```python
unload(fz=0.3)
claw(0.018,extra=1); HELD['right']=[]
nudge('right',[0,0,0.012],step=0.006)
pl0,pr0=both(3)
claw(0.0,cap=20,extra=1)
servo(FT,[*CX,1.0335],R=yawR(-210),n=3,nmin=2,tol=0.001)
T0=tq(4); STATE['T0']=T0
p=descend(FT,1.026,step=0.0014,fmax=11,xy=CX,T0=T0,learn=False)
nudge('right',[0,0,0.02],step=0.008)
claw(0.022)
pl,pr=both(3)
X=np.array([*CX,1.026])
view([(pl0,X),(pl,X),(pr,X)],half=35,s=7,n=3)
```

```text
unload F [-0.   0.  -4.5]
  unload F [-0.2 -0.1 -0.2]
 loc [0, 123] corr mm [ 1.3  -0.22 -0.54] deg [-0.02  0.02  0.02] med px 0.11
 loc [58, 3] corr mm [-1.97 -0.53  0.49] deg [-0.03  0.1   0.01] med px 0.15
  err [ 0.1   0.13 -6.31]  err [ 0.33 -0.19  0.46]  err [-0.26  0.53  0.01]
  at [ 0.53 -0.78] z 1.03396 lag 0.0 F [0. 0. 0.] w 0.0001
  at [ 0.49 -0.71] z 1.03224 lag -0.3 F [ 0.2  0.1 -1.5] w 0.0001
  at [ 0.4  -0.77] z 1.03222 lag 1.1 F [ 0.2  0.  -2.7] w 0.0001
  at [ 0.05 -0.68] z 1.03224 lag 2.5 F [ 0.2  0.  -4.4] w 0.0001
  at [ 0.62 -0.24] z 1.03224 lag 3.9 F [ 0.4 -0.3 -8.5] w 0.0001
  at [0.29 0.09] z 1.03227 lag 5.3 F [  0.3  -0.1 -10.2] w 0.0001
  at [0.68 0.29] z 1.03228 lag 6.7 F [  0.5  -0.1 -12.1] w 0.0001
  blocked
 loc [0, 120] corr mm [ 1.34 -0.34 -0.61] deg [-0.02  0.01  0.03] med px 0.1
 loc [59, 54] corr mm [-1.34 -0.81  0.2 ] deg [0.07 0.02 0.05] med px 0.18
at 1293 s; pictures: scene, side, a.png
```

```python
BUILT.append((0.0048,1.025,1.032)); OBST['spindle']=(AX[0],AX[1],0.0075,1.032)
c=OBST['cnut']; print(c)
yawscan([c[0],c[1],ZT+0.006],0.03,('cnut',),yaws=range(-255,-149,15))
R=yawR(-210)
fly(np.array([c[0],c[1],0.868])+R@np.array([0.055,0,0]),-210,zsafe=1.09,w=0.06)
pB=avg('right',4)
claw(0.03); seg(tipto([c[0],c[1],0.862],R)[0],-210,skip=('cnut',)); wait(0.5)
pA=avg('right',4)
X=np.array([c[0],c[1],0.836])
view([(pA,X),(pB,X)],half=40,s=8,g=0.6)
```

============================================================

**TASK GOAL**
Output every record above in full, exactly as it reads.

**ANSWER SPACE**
```python
unload(fz=0.3)
claw(0.018,extra=1); HELD['right']=[]
nudge('right',[0,0,0.012],step=0.006)
pl0,pr0=both(3)
claw(0.0,cap=20,extra=1)
servo(FT,[*CX,1.0335],R=yawR(-210),n=3,nmin=2,tol=0.001)
T0=tq(4); STATE['T0']=T0
p=descend(FT,1.026,step=0.0014,fmax=11,xy=CX,T0=T0,learn=False)
nudge('right',[0,0,0.02],step=0.008)
claw(0.022)
pl,pr=both(3)
X=np.array([*CX,1.026])
view([(pl0,X),(pl,X),(pr,X)],half=35,s=7,n=3)
```

```text
unload F [-0.   0.  -4.5]
  unload F [-0.2 -0.1 -0.2]
 loc [0, 123] corr mm [ 1.3  -0.22 -0.54] deg [-0.02  0.02  0.02] med px 0.11
 loc [58, 3] corr mm [-1.97 -0.53  0.49] deg [-0.03  0.1   0.01] med px 0.15
  err [ 0.1   0.13 -6.31]  err [ 0.33 -0.19  0.46]  err [-0.26  0.53  0.01]
  at [ 0.53 -0.78] z 1.03396 lag 0.0 F [0. 0. 0.] w 0.0001
  at [ 0.49 -0.71] z 1.03224 lag -0.3 F [ 0.2  0.1 -1.5] w 0.0001
  at [ 0.4  -0.77] z 1.03222 lag 1.1 F [ 0.2  0.  -2.7] w 0.0001
  at [ 0.05 -0.68] z 1.03224 lag 2.5 F [ 0.2  0.  -4.4] w 0.0001
  at [ 0.62 -0.24] z 1.03224 lag 3.9 F [ 0.4 -0.3 -8.5] w 0.0001
  at [0.29 0.09] z 1.03227 lag 5.3 F [  0.3  -0.1 -10.2] w 0.0001
  at [0.68 0.29] z 1.03228 lag 6.7 F [  0.5  -0.1 -12.1] w 0.0001
  blocked
 loc [0, 120] corr mm [ 1.34 -0.34 -0.61] deg [-0.02  0.01  0.03] med px 0.1
 loc [59, 54] corr mm [-1.34 -0.81  0.2 ] deg [0.07 0.02 0.05] med px 0.18
at 1293 s; pictures: scene, side, a.png
```

```python
BUILT.append((0.0048,1.025,1.032)); OBST['spindle']=(AX[0],AX[1],0.0075,1.032)
c=OBST['cnut']; print(c)
yawscan([c[0],c[1],ZT+0.006],0.03,('cnut',),yaws=range(-255,-149,15))
R=yawR(-210)
fly(np.array([c[0],c[1],0.868])+R@np.array([0.055,0,0]),-210,zsafe=1.09,w=0.06)
pB=avg('right',4)
claw(0.03); seg(tipto([c[0],c[1],0.862],R)[0],-210,skip=('cnut',)); wait(0.5)
pA=avg('right',4)
X=np.array([c[0],c[1],0.836])
view([(pA,X),(pB,X)],half=40,s=8,g=0.6)
```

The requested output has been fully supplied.